R. Soobard1, M. Rannikmäe1, P. Reiska2

1University of Tartu (ESTONIA)
2Tallinn University (ESTONIA)
The purpose of science education is to prepare students for real life to make relevant personal and social justified decisions, solve meaningful problems and develop reasoning skills, which are all cognitive components of scientific literacy. Scientific literacy in this study is taken to mean utilising science knowledge and skills, particularly with relevance to creative problem solving and making reasoned decisions in real life situations. To demonstrate higher levels of scientific literacy, only cognitive component is not enough and adequate self-perceptions against ones competence are also required as well as appropriate attitudes and values. Self-perceptions play a role in comprehending in school as well as in real life situations, choosing suitable future career and influence also lifelong learning. In other words, views towards one self are connected with actual achievement.

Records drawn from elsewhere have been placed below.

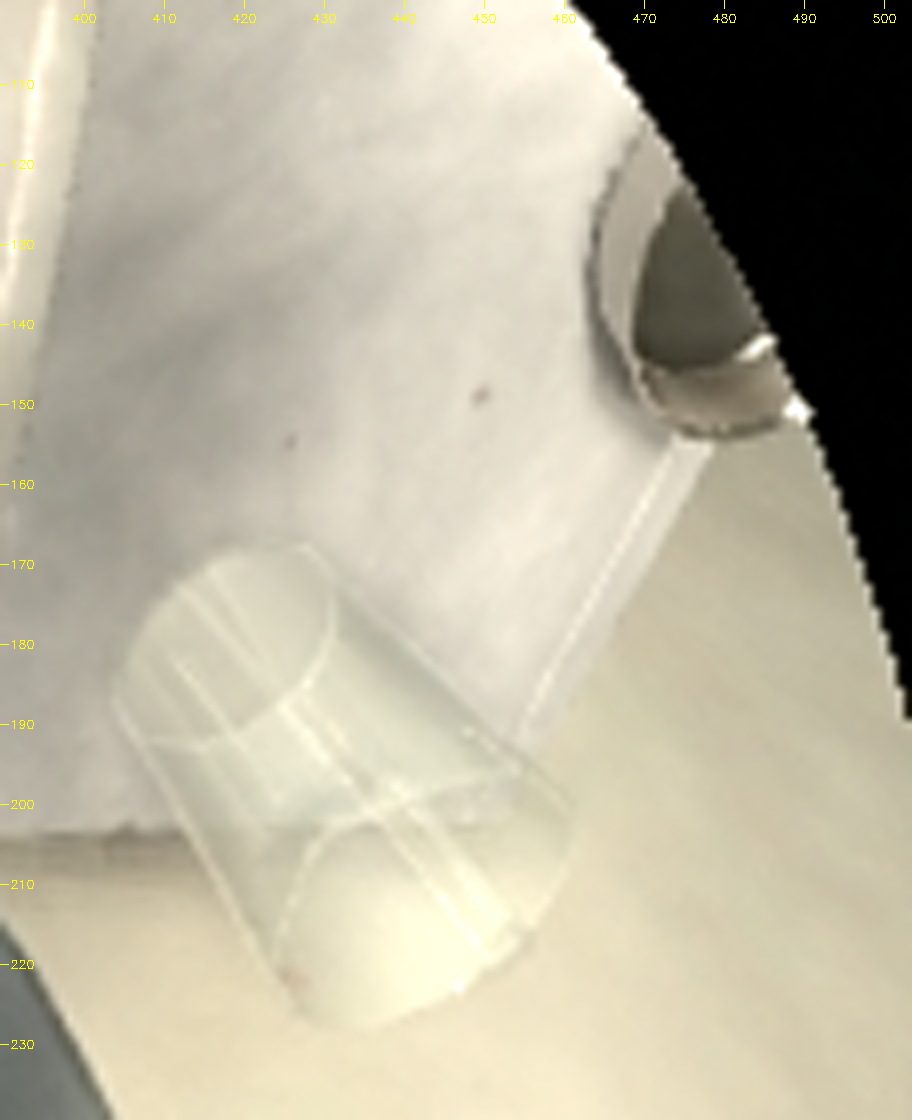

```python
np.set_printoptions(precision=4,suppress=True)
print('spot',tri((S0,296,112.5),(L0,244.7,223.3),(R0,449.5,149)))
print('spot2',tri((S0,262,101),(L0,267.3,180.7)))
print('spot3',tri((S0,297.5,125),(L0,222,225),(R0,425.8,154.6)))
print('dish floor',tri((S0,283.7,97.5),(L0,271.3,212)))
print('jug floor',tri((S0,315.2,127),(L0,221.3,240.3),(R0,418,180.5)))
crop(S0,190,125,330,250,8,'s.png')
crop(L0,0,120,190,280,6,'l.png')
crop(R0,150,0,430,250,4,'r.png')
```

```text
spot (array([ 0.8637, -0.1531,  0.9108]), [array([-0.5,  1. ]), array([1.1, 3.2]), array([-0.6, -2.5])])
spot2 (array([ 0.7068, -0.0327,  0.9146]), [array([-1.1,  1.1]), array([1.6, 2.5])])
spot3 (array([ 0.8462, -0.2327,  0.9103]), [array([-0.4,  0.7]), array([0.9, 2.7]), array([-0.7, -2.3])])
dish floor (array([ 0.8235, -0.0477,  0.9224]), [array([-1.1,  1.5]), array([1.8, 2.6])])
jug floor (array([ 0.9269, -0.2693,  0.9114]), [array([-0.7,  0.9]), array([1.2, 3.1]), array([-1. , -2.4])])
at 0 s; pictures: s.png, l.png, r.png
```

This study focuses on investigating the change in operational scientific literacy skills through demonstrating cognition associated with undertaking scientific processes and comparing students’ progress with their self-perceptions.
The instrument consisting two parts was compiled based on a review of relevant international literature and competences emphasised in the Estonian curriculum to ensure that the development of the test instrument was in line with expected learning outcomes.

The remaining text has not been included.